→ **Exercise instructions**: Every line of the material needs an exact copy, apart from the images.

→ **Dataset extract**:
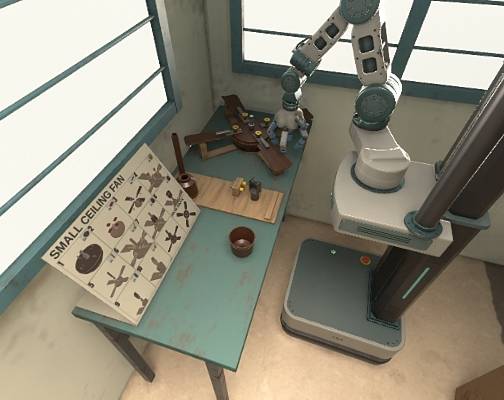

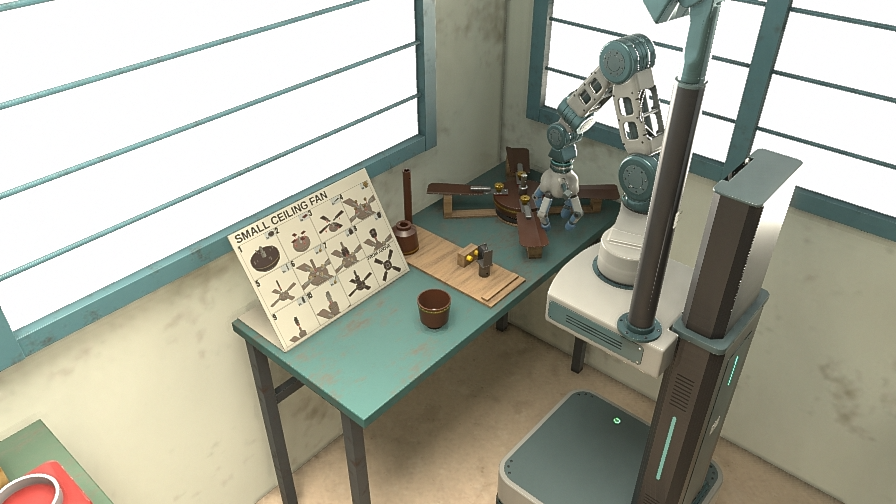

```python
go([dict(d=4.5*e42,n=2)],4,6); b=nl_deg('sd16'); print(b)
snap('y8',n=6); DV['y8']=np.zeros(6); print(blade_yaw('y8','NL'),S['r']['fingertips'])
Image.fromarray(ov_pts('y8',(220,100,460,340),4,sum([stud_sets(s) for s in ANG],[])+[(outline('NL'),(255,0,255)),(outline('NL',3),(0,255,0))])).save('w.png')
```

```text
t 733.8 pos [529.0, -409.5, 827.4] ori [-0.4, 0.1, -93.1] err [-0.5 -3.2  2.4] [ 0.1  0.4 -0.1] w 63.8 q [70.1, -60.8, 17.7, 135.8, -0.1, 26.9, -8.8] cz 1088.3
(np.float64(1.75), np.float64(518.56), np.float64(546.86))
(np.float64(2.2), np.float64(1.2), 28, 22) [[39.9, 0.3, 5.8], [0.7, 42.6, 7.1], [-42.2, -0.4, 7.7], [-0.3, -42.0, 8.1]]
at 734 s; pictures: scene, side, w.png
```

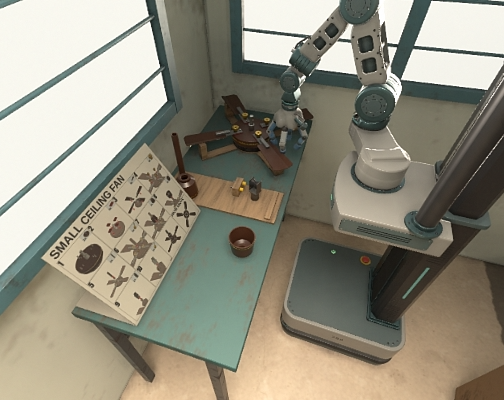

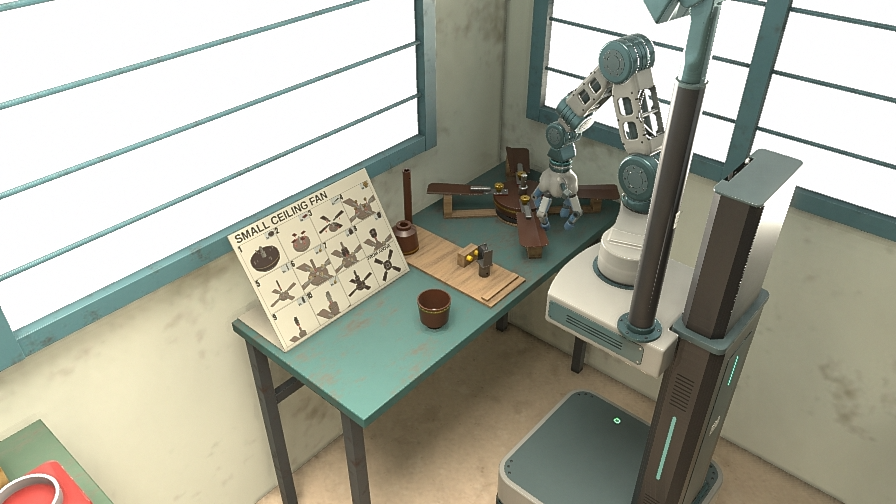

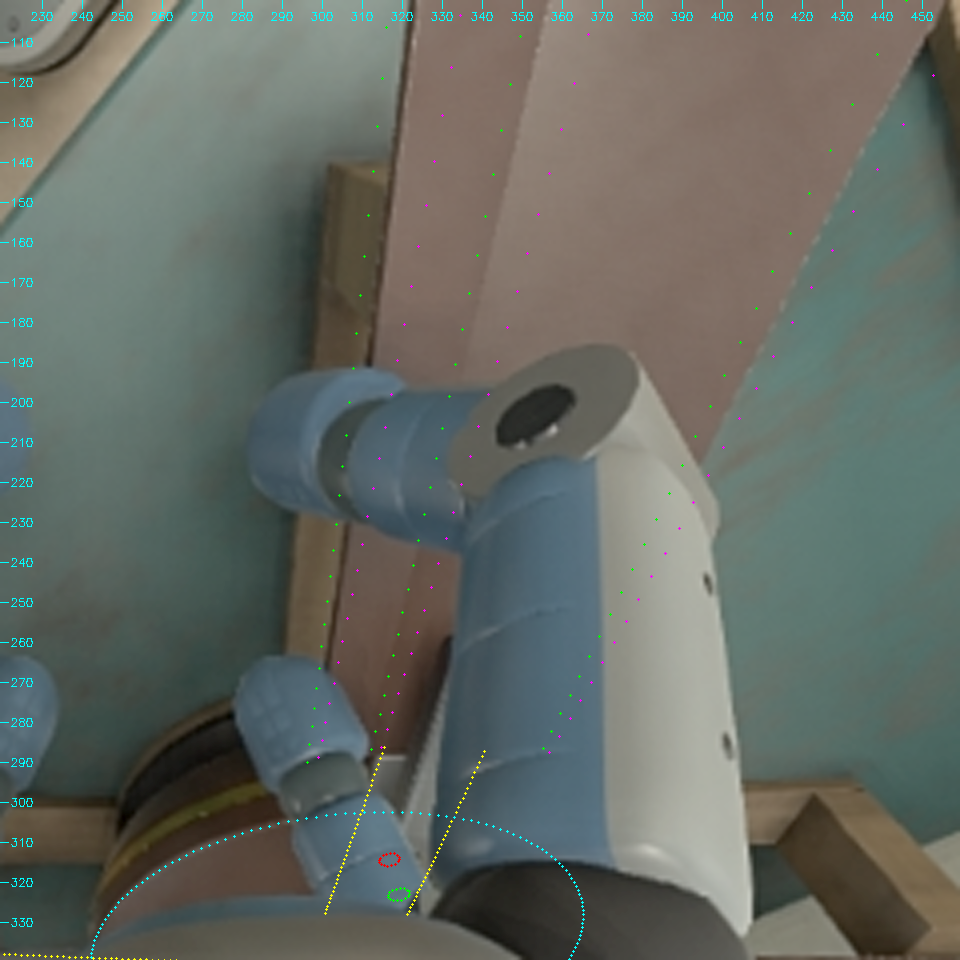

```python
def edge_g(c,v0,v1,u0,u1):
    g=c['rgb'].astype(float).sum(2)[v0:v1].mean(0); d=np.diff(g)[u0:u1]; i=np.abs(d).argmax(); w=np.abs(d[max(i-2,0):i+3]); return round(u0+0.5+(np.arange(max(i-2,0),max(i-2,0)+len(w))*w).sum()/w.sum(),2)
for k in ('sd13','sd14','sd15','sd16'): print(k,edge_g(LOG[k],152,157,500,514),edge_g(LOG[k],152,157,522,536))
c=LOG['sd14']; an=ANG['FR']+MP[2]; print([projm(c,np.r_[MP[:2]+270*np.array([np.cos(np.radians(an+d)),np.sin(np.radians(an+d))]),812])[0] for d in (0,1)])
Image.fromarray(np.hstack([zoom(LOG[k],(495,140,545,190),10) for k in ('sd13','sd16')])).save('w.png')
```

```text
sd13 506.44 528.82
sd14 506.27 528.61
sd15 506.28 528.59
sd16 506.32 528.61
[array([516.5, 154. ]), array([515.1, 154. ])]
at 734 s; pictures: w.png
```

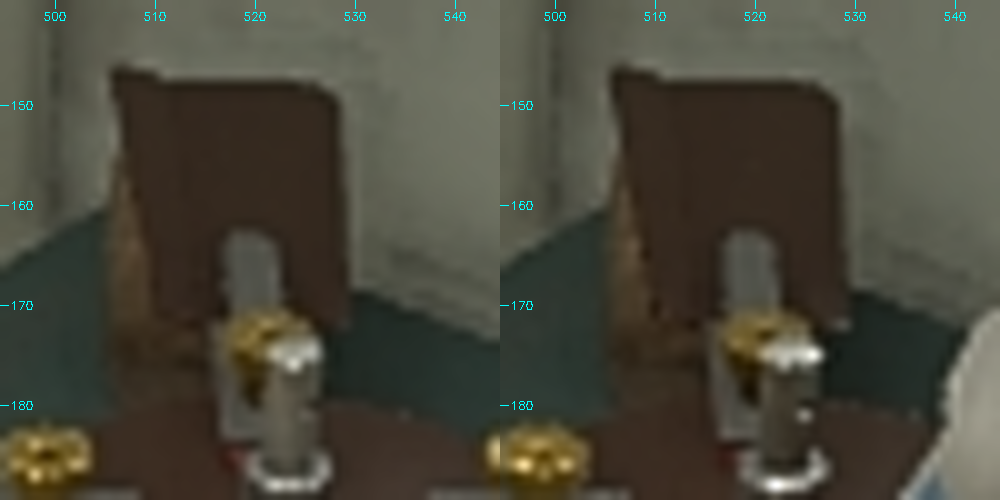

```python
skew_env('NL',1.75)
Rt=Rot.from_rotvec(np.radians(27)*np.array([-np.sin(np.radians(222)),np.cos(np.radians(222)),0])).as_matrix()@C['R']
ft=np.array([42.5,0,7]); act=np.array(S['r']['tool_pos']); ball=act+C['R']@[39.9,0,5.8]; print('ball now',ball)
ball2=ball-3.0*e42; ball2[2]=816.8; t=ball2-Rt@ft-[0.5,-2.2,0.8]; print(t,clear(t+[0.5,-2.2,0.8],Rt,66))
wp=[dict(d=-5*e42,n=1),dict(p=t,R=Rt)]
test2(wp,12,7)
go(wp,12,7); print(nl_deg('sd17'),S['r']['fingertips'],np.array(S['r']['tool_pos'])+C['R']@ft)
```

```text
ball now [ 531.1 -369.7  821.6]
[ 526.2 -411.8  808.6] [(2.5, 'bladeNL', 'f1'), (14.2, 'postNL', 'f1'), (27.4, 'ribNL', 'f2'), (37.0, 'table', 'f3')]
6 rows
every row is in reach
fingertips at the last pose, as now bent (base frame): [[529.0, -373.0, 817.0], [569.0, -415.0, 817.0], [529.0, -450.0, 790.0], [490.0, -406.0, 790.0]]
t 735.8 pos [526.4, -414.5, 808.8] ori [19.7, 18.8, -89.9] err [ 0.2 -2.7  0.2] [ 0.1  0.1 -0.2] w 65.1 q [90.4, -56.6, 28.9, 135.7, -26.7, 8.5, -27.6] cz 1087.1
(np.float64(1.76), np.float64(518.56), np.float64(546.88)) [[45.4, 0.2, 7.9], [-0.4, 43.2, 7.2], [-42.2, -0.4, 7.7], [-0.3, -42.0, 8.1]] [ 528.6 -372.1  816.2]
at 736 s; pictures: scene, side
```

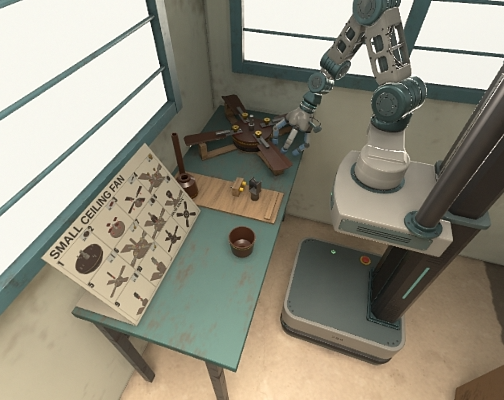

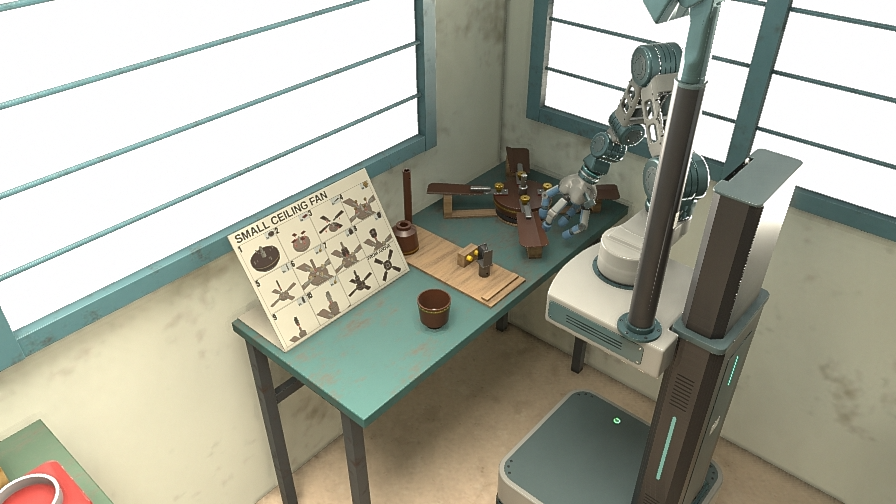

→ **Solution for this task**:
```python
go([dict(d=4.5*e42,n=2)],4,6); b=nl_deg('sd16'); print(b)
snap('y8',n=6); DV['y8']=np.zeros(6); print(blade_yaw('y8','NL'),S['r']['fingertips'])
Image.fromarray(ov_pts('y8',(220,100,460,340),4,sum([stud_sets(s) for s in ANG],[])+[(outline('NL'),(255,0,255)),(outline('NL',3),(0,255,0))])).save('w.png')
```

```text
t 733.8 pos [529.0, -409.5, 827.4] ori [-0.4, 0.1, -93.1] err [-0.5 -3.2  2.4] [ 0.1  0.4 -0.1] w 63.8 q [70.1, -60.8, 17.7, 135.8, -0.1, 26.9, -8.8] cz 1088.3
(np.float64(1.75), np.float64(518.56), np.float64(546.86))
(np.float64(2.2), np.float64(1.2), 28, 22) [[39.9, 0.3, 5.8], [0.7, 42.6, 7.1], [-42.2, -0.4, 7.7], [-0.3, -42.0, 8.1]]
at 734 s; pictures: scene, side, w.png
```




```python
def edge_g(c,v0,v1,u0,u1):
    g=c['rgb'].astype(float).sum(2)[v0:v1].mean(0); d=np.diff(g)[u0:u1]; i=np.abs(d).argmax(); w=np.abs(d[max(i-2,0):i+3]); return round(u0+0.5+(np.arange(max(i-2,0),max(i-2,0)+len(w))*w).sum()/w.sum(),2)
for k in ('sd13','sd14','sd15','sd16'): print(k,edge_g(LOG[k],152,157,500,514),edge_g(LOG[k],152,157,522,536))
c=LOG['sd14']; an=ANG['FR']+MP[2]; print([projm(c,np.r_[MP[:2]+270*np.array([np.cos(np.radians(an+d)),np.sin(np.radians(an+d))]),812])[0] for d in (0,1)])
Image.fromarray(np.hstack([zoom(LOG[k],(495,140,545,190),10) for k in ('sd13','sd16')])).save('w.png')
```

```text
sd13 506.44 528.82
sd14 506.27 528.61
sd15 506.28 528.59
sd16 506.32 528.61
[array([516.5, 154. ]), array([515.1, 154. ])]
at 734 s; pictures: w.png
```


```python
skew_env('NL',1.75)
Rt=Rot.from_rotvec(np.radians(27)*np.array([-np.sin(np.radians(222)),np.cos(np.radians(222)),0])).as_matrix()@C['R']
ft=np.array([42.5,0,7]); act=np.array(S['r']['tool_pos']); ball=act+C['R']@[39.9,0,5.8]; print('ball now',ball)
ball2=ball-3.0*e42; ball2[2]=816.8; t=ball2-Rt@ft-[0.5,-2.2,0.8]; print(t,clear(t+[0.5,-2.2,0.8],Rt,66))
wp=[dict(d=-5*e42,n=1),dict(p=t,R=Rt)]
test2(wp,12,7)
go(wp,12,7); print(nl_deg('sd17'),S['r']['fingertips'],np.array(S['r']['tool_pos'])+C['R']@ft)
```

```text
ball now [ 531.1 -369.7  821.6]
[ 526.2 -411.8  808.6] [(2.5, 'bladeNL', 'f1'), (14.2, 'postNL', 'f1'), (27.4, 'ribNL', 'f2'), (37.0, 'table', 'f3')]
6 rows
every row is in reach
fingertips at the last pose, as now bent (base frame): [[529.0, -373.0, 817.0], [569.0, -415.0, 817.0], [529.0, -450.0, 790.0], [490.0, -406.0, 790.0]]
t 735.8 pos [526.4, -414.5, 808.8] ori [19.7, 18.8, -89.9] err [ 0.2 -2.7  0.2] [ 0.1  0.1 -0.2] w 65.1 q [90.4, -56.6, 28.9, 135.7, -26.7, 8.5, -27.6] cz 1087.1
(np.float64(1.76), np.float64(518.56), np.float64(546.88)) [[45.4, 0.2, 7.9], [-0.4, 43.2, 7.2], [-42.2, -0.4, 7.7], [-0.3, -42.0, 8.1]] [ 528.6 -372.1  816.2]
at 736 s; pictures: scene, side
```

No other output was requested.